RBA Monetary Policy Decision: No Changes to Policy Setup

December 01, 2020 05:41 PM AEDT | By Team Kalkine Media
 RBA Monetary Policy Decision: No Changes to Policy Setup

Summary

  • Current monetary policy decision by the RBA indicates no changes to the present policy set up.
  • Recovery has been observed in employment and consumer demand, but overall revival remains uneven.
  • The current unemployment rate is 7% and is expected to increase over the coming months.

The Reserve Bank of Australia (RBA) has decided to maintain its monetary policy stance, with no new changes announced. With a target of 10 basis points for both the interest rate and the yield on 3-year Australian government bonds, RBA continues to maintain its previous settings.

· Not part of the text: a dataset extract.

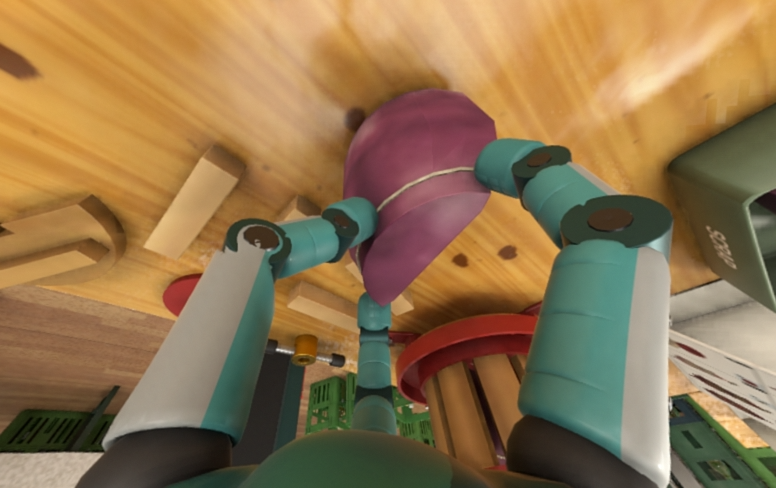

To recall, RBA announced open market operations in early November to inject money into the economy. In his speech at the November monetary policy meeting, RBA’s Governor Mr Philip Lowe announced the central bank would purchase $100 billion worth of government bonds of ~5-10-year maturity over the next six months. These measures are expected to continue in the month of December as well; however, the RBA has decided to put its bond-purchase plan under review.

The cash rate is not expected to rise anytime soon, more specifically, at least not for the next 3 years. As was seen in November, the RBA continues to maintain job creation as their priority in all policy measures.

Economic Recovery on the Cards?

The Australian economy has been on the path to recovery and has started to emerge from the pandemic-related tightening. However, this recovery is still quite uneven and at the same time, uncertain. Although, one cannot neglect that vaccine-related developments have boosted demand up to a certain degree, supported by favourable fiscal and monetary policy changes. 

Current policy measures are expected to keep the economic recovery going. Recent data has been better than expected. GDP growth is expected to be 5% next year and 4% over 2022. However, RBA estimates that the level of GDP that was seen at the end of 2019 would not be achieved till the end of 2021.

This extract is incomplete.